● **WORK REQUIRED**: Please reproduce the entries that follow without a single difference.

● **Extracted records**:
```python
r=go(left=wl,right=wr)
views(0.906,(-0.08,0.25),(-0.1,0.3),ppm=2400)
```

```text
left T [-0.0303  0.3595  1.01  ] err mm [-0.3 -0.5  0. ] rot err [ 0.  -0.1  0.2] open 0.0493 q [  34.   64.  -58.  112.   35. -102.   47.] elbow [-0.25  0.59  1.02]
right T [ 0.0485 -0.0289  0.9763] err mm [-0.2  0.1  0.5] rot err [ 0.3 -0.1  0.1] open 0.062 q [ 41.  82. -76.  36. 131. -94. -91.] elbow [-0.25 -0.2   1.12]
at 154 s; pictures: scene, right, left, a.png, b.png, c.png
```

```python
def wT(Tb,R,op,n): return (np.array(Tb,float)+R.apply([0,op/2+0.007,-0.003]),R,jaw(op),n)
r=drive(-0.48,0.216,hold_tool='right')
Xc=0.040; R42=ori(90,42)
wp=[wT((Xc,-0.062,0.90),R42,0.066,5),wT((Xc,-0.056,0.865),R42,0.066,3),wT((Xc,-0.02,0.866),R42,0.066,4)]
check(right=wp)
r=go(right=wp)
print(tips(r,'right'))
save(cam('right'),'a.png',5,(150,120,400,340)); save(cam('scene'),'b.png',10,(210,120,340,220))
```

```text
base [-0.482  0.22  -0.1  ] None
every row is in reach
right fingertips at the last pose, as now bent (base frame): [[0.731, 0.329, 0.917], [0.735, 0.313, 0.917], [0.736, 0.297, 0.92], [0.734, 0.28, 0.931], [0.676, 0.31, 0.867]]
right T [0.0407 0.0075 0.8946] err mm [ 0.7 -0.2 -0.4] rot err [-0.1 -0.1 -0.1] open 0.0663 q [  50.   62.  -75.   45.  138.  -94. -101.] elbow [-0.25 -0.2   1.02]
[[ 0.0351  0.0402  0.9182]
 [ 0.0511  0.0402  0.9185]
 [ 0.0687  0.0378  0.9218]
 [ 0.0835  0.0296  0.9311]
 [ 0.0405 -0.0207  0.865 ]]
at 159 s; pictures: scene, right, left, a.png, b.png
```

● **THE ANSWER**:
```python
r=go(left=wl,right=wr)
views(0.906,(-0.08,0.25),(-0.1,0.3),ppm=2400)
```

```text
left T [-0.0303  0.3595  1.01  ] err mm [-0.3 -0.5  0. ] rot err [ 0.  -0.1  0.2] open 0.0493 q [  34.   64.  -58.  112.   35. -102.   47.] elbow [-0.25  0.59  1.02]
right T [ 0.0485 -0.0289  0.9763] err mm [-0.2  0.1  0.5] rot err [ 0.3 -0.1  0.1] open 0.062 q [ 41.  82. -76.  36. 131. -94. -91.] elbow [-0.25 -0.2   1.12]
at 154 s; pictures: scene, right, left, a.png, b.png, c.png
```

```python
def wT(Tb,R,op,n): return (np.array(Tb,float)+R.apply([0,op/2+0.007,-0.003]),R,jaw(op),n)
r=drive(-0.48,0.216,hold_tool='right')
Xc=0.040; R42=ori(90,42)
wp=[wT((Xc,-0.062,0.90),R42,0.066,5),wT((Xc,-0.056,0.865),R42,0.066,3),wT((Xc,-0.02,0.866),R42,0.066,4)]
check(right=wp)
r=go(right=wp)
print(tips(r,'right'))
save(cam('right'),'a.png',5,(150,120,400,340)); save(cam('scene'),'b.png',10,(210,120,340,220))
```

```text
base [-0.482  0.22  -0.1  ] None
every row is in reach
right fingertips at the last pose, as now bent (base frame): [[0.731, 0.329, 0.917], [0.735, 0.313, 0.917], [0.736, 0.297, 0.92], [0.734, 0.28, 0.931], [0.676, 0.31, 0.867]]
right T [0.0407 0.0075 0.8946] err mm [ 0.7 -0.2 -0.4] rot err [-0.1 -0.1 -0.1] open 0.0663 q [  50.   62.  -75.   45.  138.  -94. -101.] elbow [-0.25 -0.2   1.02]
[[ 0.0351  0.0402  0.9182]
 [ 0.0511  0.0402  0.9185]
 [ 0.0687  0.0378  0.9218]
 [ 0.0835  0.0296  0.9311]
 [ 0.0405 -0.0207  0.865 ]]
at 159 s; pictures: scene, right, left, a.png, b.png
```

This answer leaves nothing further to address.